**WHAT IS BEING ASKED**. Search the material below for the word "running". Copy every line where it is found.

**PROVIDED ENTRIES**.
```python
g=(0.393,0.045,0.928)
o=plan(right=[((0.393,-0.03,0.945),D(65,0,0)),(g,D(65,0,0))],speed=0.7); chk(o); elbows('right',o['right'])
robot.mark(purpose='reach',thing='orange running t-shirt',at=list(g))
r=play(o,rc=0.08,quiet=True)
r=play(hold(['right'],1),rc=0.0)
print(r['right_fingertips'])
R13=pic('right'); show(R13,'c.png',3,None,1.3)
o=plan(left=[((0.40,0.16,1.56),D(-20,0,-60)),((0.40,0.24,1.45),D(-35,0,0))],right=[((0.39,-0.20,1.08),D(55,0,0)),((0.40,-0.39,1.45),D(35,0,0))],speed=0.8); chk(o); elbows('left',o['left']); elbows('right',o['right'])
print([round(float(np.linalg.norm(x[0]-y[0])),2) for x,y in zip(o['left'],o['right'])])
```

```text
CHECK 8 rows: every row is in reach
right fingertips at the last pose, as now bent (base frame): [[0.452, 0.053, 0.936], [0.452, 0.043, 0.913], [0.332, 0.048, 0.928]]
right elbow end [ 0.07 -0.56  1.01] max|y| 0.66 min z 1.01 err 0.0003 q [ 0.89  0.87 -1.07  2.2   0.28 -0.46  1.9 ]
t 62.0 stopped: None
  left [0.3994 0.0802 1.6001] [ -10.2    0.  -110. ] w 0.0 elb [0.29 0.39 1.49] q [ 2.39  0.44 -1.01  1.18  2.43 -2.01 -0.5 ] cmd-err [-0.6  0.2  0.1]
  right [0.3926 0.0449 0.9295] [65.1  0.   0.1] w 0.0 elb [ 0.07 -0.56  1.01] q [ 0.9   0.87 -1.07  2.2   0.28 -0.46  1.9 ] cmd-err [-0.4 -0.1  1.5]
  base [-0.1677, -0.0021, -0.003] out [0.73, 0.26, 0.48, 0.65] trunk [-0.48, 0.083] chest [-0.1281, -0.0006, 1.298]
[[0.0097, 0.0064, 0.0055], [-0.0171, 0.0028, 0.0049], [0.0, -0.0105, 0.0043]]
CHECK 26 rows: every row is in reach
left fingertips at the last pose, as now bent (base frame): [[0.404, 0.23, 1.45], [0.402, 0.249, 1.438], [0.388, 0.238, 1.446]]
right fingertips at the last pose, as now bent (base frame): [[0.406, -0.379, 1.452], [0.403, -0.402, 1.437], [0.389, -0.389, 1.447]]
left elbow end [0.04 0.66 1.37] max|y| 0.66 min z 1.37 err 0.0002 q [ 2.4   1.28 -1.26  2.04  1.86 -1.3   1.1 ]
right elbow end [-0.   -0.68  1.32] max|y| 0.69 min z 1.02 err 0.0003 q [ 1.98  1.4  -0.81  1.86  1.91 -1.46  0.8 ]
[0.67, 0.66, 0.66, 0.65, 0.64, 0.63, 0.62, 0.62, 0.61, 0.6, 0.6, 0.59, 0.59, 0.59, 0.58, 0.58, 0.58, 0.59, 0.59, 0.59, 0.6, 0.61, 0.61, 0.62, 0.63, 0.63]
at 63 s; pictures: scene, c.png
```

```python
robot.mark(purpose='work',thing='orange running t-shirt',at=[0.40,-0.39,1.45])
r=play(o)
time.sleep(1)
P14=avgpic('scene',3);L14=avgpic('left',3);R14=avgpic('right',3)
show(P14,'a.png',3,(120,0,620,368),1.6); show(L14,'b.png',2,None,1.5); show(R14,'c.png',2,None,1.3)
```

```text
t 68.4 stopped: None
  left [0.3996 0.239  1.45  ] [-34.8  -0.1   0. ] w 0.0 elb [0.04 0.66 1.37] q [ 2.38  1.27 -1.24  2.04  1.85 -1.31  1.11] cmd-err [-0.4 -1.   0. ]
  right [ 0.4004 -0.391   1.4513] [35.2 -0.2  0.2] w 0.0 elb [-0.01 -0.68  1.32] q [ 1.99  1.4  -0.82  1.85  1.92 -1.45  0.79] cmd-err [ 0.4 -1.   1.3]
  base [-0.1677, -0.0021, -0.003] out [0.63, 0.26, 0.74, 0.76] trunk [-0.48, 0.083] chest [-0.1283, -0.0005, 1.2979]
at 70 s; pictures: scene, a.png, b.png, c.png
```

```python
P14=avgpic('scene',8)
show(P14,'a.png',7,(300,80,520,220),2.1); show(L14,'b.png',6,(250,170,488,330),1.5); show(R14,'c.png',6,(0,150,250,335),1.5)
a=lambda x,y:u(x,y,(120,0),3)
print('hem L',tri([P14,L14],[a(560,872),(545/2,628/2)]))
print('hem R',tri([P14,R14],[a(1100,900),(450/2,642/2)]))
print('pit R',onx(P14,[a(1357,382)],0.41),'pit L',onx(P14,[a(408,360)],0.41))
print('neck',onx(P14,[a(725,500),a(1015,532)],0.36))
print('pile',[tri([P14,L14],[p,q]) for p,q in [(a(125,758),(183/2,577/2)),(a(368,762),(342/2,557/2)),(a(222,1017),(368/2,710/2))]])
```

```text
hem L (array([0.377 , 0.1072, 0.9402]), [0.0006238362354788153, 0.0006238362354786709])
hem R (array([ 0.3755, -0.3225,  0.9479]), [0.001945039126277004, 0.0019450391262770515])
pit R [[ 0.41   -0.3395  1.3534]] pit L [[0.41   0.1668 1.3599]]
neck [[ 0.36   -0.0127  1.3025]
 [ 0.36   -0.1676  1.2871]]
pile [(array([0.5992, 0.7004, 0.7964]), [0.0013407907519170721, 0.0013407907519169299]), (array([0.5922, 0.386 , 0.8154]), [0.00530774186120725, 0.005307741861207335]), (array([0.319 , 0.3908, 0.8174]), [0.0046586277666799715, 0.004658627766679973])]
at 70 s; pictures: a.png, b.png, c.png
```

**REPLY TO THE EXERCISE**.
robot.mark(purpose='reach',thing='orange running t-shirt',at=list(g))
robot.mark(purpose='work',thing='orange running t-shirt',at=[0.40,-0.39,1.45])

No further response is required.